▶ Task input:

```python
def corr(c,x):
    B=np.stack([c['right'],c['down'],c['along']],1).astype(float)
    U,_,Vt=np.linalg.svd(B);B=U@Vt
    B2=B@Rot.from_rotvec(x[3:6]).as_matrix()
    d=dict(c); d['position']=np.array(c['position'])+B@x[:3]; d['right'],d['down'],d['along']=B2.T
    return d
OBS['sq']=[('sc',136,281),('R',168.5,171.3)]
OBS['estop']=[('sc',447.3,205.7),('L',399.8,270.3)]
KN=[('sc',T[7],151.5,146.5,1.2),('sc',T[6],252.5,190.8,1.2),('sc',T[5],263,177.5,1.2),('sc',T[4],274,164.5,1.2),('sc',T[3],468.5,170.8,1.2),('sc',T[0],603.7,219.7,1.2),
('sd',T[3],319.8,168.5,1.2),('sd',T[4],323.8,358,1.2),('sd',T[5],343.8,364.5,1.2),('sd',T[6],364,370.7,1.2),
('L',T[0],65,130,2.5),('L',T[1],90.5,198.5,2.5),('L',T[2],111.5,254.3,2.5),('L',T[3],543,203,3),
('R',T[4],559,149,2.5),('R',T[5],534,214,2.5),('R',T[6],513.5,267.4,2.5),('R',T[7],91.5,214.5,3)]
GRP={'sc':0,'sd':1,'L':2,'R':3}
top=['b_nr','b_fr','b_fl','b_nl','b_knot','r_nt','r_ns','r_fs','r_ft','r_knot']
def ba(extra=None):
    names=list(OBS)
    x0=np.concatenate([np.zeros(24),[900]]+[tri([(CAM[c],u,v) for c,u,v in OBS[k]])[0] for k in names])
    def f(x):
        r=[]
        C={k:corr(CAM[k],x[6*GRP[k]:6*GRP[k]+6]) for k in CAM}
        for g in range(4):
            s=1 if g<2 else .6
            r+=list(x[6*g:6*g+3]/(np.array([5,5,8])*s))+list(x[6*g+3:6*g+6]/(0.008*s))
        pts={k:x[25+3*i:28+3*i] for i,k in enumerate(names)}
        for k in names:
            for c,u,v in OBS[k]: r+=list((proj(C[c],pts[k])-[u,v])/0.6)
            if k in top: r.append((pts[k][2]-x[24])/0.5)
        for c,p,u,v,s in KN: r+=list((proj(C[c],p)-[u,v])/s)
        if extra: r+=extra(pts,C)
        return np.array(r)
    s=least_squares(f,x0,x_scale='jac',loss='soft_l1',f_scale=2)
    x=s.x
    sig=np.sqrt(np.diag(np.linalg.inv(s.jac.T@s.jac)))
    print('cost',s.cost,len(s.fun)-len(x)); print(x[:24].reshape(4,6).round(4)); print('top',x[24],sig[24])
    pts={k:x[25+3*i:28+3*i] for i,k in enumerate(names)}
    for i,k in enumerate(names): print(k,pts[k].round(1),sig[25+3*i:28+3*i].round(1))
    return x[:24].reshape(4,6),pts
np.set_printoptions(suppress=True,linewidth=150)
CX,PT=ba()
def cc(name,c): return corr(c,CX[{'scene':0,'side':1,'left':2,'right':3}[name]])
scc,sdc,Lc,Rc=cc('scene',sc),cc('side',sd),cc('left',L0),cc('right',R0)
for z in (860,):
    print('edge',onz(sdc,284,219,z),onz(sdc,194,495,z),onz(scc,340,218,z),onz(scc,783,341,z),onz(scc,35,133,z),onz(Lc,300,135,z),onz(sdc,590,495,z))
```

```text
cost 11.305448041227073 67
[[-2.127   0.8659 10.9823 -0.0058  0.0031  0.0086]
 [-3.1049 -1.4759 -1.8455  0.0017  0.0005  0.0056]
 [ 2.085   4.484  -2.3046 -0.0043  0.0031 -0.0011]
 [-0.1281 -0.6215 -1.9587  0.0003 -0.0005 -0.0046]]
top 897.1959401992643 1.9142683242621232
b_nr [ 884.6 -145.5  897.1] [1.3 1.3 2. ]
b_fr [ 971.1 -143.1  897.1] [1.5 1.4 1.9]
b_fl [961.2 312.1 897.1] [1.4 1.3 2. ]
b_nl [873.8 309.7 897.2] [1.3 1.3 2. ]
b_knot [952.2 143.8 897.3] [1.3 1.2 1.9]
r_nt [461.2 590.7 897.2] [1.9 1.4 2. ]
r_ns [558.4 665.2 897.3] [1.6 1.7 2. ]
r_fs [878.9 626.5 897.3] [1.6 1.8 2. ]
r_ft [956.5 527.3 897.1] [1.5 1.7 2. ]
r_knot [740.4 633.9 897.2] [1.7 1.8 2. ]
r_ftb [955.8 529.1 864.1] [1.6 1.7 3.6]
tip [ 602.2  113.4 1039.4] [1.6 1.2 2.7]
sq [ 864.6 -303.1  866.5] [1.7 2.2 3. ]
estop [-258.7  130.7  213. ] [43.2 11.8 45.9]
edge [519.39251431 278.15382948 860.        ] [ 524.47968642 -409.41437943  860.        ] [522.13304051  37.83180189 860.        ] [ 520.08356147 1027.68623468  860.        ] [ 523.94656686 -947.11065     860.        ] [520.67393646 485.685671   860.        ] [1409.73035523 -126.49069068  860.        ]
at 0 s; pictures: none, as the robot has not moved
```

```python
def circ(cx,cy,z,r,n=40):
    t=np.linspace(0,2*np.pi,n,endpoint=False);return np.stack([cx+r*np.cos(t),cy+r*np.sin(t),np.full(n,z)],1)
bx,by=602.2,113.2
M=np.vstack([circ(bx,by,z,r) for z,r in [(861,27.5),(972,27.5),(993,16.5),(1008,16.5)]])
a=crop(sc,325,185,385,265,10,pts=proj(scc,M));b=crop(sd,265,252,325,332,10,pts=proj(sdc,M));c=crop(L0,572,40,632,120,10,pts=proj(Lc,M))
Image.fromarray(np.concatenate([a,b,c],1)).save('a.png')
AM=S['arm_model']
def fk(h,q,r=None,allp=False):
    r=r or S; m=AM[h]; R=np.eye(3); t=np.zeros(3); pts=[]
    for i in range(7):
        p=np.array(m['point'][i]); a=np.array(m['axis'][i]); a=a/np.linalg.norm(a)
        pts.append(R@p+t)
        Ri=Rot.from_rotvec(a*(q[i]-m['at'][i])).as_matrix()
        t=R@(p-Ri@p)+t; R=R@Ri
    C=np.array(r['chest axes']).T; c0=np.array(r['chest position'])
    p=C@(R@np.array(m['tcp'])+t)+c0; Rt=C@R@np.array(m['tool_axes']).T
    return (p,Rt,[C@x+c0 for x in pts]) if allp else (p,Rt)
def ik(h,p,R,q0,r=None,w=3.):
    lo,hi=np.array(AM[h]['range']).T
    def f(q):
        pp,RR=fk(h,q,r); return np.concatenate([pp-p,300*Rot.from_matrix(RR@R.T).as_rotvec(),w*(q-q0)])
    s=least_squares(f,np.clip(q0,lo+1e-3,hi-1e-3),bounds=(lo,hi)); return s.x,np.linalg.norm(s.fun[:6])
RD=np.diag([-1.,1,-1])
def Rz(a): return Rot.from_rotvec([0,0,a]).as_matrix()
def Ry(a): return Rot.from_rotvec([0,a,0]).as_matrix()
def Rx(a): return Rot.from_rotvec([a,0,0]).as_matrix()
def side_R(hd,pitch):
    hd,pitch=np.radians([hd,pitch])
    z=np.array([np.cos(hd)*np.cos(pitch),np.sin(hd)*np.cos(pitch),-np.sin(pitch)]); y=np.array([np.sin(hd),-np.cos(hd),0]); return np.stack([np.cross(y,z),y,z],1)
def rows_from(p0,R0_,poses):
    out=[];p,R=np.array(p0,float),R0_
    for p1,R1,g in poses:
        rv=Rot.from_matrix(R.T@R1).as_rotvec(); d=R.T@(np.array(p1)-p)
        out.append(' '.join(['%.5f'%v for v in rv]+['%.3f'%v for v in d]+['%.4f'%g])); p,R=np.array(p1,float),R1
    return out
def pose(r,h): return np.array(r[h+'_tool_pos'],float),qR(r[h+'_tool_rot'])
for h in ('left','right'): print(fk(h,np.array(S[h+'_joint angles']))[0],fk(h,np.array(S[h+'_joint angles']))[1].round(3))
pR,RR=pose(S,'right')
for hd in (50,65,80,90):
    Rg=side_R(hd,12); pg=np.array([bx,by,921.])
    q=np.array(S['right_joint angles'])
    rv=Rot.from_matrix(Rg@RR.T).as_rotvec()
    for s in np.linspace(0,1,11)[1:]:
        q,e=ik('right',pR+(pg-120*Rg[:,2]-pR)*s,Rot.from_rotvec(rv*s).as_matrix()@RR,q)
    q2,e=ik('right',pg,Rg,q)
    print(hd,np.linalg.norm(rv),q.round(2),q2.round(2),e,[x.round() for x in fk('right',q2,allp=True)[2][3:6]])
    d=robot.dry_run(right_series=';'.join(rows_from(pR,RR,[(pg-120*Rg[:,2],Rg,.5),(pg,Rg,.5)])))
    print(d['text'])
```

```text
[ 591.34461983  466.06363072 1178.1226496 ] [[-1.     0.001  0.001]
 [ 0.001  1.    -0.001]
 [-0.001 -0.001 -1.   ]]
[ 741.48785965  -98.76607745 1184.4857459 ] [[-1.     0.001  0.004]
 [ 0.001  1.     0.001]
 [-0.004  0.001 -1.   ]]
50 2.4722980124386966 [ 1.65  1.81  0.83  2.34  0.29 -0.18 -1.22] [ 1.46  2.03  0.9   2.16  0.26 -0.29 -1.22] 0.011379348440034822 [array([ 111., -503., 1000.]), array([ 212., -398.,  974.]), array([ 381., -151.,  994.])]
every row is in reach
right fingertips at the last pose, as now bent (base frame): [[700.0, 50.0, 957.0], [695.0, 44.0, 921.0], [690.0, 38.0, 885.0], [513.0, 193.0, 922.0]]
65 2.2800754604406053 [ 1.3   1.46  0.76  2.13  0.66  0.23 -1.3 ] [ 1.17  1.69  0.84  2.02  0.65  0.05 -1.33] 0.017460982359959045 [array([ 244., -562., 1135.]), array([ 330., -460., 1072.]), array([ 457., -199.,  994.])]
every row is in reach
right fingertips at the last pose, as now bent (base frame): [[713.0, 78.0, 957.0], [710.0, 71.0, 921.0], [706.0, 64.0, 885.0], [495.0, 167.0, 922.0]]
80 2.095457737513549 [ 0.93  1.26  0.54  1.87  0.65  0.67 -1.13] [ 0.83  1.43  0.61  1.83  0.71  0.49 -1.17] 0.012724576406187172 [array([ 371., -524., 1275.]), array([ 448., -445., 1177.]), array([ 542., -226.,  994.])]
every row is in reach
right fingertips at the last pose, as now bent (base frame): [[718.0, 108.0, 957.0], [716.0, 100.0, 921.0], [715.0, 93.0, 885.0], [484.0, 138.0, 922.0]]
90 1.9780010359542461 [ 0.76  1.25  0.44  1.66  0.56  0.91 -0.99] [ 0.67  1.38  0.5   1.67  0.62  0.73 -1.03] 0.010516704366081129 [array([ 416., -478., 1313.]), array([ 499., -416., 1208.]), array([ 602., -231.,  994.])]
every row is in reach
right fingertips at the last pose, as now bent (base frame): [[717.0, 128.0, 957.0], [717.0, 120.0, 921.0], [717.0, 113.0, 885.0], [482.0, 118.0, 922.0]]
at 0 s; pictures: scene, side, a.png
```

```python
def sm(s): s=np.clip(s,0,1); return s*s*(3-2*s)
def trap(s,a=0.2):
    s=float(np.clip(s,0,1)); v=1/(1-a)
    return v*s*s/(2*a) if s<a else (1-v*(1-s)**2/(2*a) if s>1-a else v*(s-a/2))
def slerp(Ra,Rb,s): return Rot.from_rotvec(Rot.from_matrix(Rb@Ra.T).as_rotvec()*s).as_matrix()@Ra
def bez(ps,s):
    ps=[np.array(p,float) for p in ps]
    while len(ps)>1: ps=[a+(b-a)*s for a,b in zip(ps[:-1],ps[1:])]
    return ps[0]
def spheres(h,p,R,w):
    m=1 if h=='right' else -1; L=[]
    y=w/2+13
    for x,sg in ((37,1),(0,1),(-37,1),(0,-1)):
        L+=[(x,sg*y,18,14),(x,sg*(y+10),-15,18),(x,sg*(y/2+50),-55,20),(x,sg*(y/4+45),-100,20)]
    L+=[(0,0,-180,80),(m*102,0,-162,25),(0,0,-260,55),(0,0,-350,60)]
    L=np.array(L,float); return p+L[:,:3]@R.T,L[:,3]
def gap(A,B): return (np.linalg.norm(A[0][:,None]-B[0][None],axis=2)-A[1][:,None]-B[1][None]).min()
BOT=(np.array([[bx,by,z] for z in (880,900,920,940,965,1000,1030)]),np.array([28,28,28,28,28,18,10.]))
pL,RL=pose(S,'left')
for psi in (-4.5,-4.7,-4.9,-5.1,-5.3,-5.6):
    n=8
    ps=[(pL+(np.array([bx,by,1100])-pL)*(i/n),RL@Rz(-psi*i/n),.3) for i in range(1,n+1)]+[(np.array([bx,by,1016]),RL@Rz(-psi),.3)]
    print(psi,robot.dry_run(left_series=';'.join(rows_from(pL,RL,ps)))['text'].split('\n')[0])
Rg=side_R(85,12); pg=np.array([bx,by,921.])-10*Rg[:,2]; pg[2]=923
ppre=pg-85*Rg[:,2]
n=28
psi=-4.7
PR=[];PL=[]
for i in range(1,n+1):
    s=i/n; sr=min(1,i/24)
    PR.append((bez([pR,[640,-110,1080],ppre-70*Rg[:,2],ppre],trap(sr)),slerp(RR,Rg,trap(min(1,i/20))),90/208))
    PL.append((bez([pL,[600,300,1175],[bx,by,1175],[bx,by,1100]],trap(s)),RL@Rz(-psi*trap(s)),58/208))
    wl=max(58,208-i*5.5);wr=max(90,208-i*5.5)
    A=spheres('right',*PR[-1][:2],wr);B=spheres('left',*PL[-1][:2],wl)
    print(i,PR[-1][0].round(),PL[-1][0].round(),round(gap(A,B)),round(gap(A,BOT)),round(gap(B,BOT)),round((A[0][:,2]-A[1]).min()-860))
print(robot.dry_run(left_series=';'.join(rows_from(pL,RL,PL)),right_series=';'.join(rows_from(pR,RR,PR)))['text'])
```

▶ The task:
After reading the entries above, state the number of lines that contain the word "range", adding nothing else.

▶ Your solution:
5